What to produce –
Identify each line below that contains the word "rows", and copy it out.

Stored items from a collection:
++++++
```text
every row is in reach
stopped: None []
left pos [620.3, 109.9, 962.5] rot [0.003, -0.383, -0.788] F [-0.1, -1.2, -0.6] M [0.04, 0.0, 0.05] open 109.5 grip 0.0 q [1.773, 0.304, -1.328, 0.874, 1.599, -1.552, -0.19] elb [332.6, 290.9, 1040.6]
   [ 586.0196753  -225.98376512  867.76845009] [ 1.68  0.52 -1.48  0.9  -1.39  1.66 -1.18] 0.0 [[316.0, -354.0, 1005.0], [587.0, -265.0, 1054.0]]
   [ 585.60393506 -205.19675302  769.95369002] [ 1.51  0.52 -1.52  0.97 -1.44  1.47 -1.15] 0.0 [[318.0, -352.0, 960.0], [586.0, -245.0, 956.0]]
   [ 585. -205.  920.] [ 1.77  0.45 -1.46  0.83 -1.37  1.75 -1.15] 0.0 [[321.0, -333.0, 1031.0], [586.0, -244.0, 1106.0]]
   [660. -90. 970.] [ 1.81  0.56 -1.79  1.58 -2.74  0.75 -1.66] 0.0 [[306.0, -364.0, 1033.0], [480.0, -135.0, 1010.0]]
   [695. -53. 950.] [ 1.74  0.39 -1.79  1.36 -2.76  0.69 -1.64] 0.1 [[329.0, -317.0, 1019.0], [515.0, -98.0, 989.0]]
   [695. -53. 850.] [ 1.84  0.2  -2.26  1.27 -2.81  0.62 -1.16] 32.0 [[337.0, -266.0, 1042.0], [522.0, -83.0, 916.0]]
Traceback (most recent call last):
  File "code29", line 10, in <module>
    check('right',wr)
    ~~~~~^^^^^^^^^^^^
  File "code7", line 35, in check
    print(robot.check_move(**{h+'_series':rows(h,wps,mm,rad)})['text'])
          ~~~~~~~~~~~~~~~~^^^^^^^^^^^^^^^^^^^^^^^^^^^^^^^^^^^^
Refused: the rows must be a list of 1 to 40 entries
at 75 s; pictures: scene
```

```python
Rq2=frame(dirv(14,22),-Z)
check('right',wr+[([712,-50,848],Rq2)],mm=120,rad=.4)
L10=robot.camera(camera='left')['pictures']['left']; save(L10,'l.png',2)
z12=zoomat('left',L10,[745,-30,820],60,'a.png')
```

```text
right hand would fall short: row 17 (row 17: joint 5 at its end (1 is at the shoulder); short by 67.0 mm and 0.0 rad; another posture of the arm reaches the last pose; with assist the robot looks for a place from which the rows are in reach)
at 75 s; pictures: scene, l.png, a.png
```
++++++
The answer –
    print(robot.check_move(**{h+'_series':rows(h,wps,mm,rad)})['text'])
Refused: the rows must be a list of 1 to 40 entries
right hand would fall short: row 17 (row 17: joint 5 at its end (1 is at the shoulder); short by 67.0 mm and 0.0 rad; another posture of the arm reaches the last pose; with assist the robot looks for a place from which the rows are in reach)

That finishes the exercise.